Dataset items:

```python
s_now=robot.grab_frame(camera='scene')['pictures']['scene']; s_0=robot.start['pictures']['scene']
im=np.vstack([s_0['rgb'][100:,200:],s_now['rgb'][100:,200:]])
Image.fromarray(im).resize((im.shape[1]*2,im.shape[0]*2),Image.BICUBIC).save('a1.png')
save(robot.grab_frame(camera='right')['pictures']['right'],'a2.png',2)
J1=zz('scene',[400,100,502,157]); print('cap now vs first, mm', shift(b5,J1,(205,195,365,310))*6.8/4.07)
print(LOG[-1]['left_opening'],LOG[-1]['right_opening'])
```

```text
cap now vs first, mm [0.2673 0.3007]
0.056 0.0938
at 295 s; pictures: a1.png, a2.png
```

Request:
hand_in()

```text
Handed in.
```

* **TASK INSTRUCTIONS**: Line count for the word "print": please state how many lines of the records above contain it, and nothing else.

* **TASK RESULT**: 2